Project #2 = YA space opera involving dragons, thus called the space dragons story. I like the concept of this and had some ideas of scenes, but hadn’t really settled on a plot. Of the three projects, this one felt like the weakest or hardest going in. Goal: 10k words min, 20k aim.

Project #3 = adult cyperbunk or post-cyberpunk, code-named TC. This was the newest idea out of the three, but I was really excited to dive into it. Goal: 20k words min, 30k aim.

 

One other thing to mention before I get into the results – this year I decided to write pep talks to myself to read at word count milestones. I did this a week or week and a half before NaNo and sealed them up in envelopes, thus ensuring I would probably forget what exactly was on them by the time I reached the goal. These also had rewards on them for motivation, like buying a slice of cheesecake for myself or getting to buy a book off my Amazon wishlist.

I kind of wish I had thought of the personal pep talk thing sooner, because I really enjoyed getting to open up the note and see the encouragement from past-me. The me that was SUPER EXCITED to write three projects, putting down new characters and worlds on the page before realizing I should have prepped more.

 

IMG_20171119_211328_551

Pumpkin seeds, water, and a cocktail in the skull jar = writing essentials.

 

So, how’d I do?

Dryads = 38,282 words
Space Dragons = 5,321 words
TC = 5,270 words
Orobouros = 1,011 words

TOTAL (based on my validation file) = ~50,140 words. There is always a discrepancy between whatever word processor you use and NaNo’s actual validation program. I think I actually had around 50.4k combined between all my docs, but didn’t keep track of the last few days well.

But wait, what’s that? That extra project at the end? That, my friends, is another random project I’ve been sitting on for about a year. My brain spontaneously decided to give me the opening for it, and I couldn’t very well just let it languish.

As you can see, the results were 10k less than my min and almost 30k less than what I wanted. Still, if I’d been working on a single project, that 50k would be pretty close to half a book for me.

It’s hard to keep perspective of the words you have written if you’re comparing them with where you want to be. There was one particular Sunday during NaNo where I needed like 8500 words to break even on progress, and all I could manage over the whole day was something around 4100 words.

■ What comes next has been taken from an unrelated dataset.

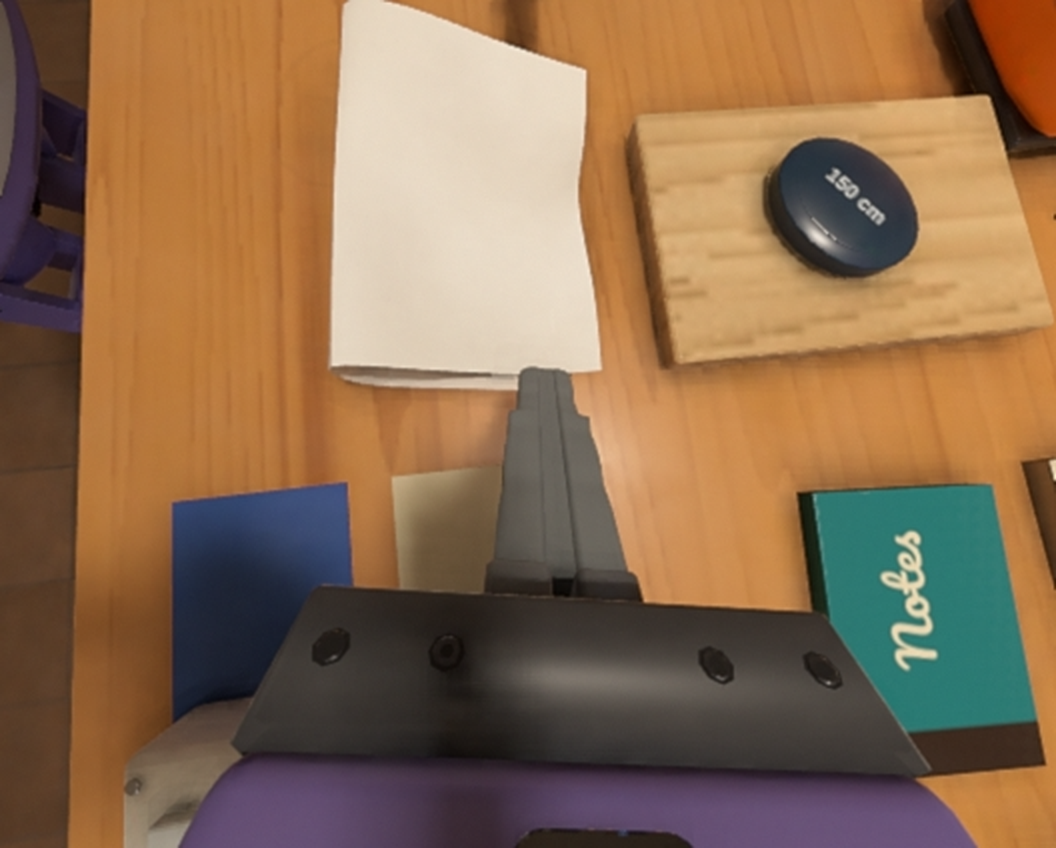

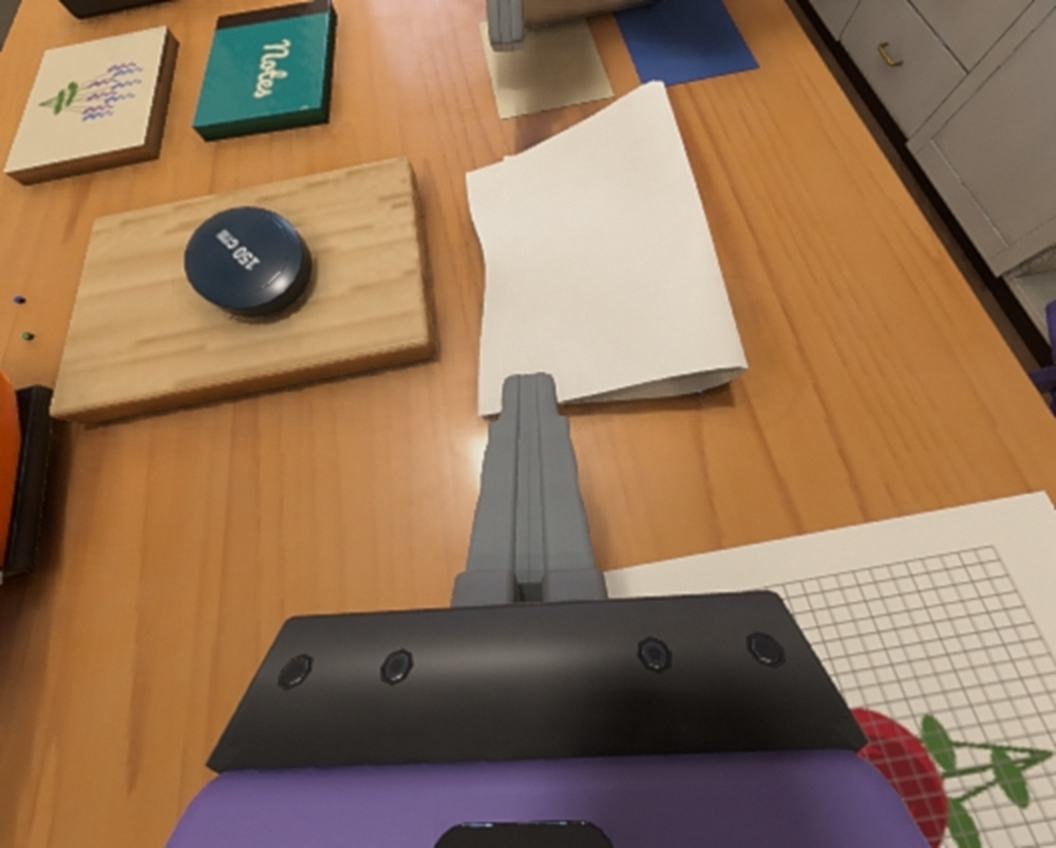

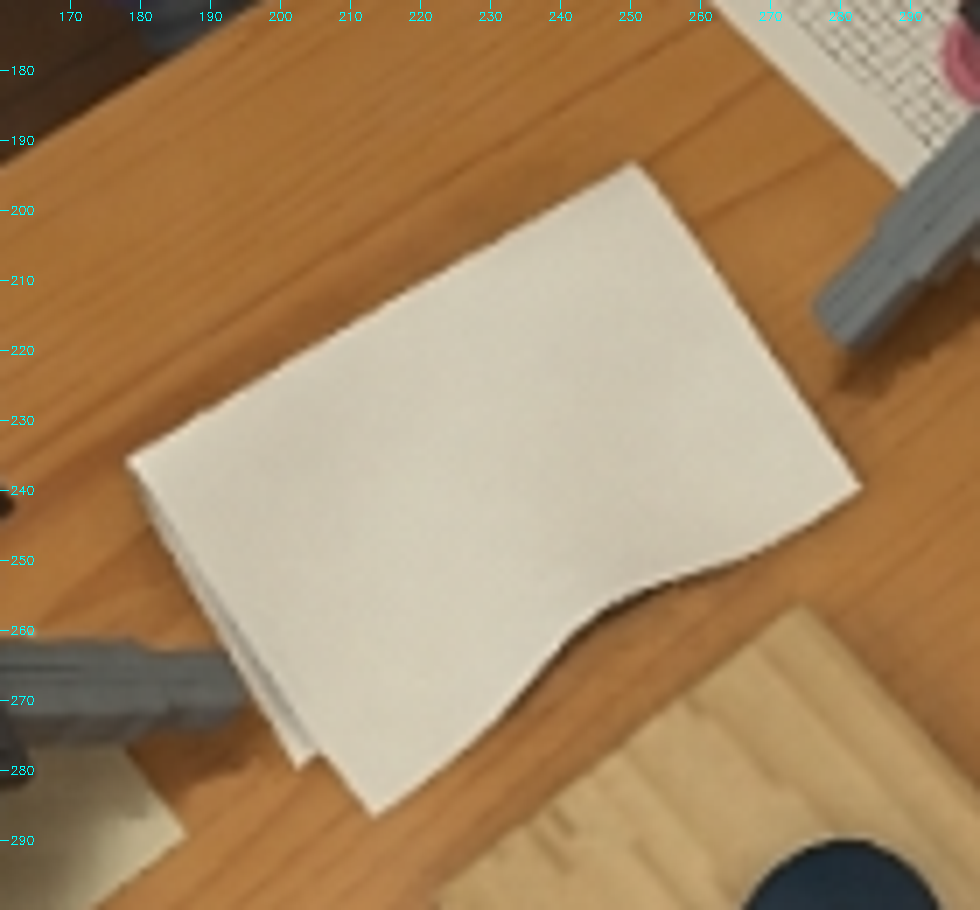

I was so frustrated! Sitting there, hour after hour, with words coming out but not fast enough to get where I wanted to be. And, I don’t know, after maybe ten minutes of stewing in that frustration and looking back over my word count/progress, it hit me.

I had written ~4100 words on the day. Four thousand one hundred words. Yet I was stuck on this incessant need, this fuckin’ wall I’d built up in my head to scale and haul myself over to consider it a successful day.

You want to know what my normal drafting average is? Probably somewhere between 1500 and 3000 words/day. Previously the most I’ve ever written in one sitting was ~4600 words. This November I had a 6k day (my new PR), a 5k day, a 4k day, and at least a couple 3k+ days. Word counts aren’t everything, but comparing my previous drafting counts to then/now? That’s pretty awesome progress, folks. I had no reason to be ashamed of falling short of that 8500/day goal, or to be hard on myself.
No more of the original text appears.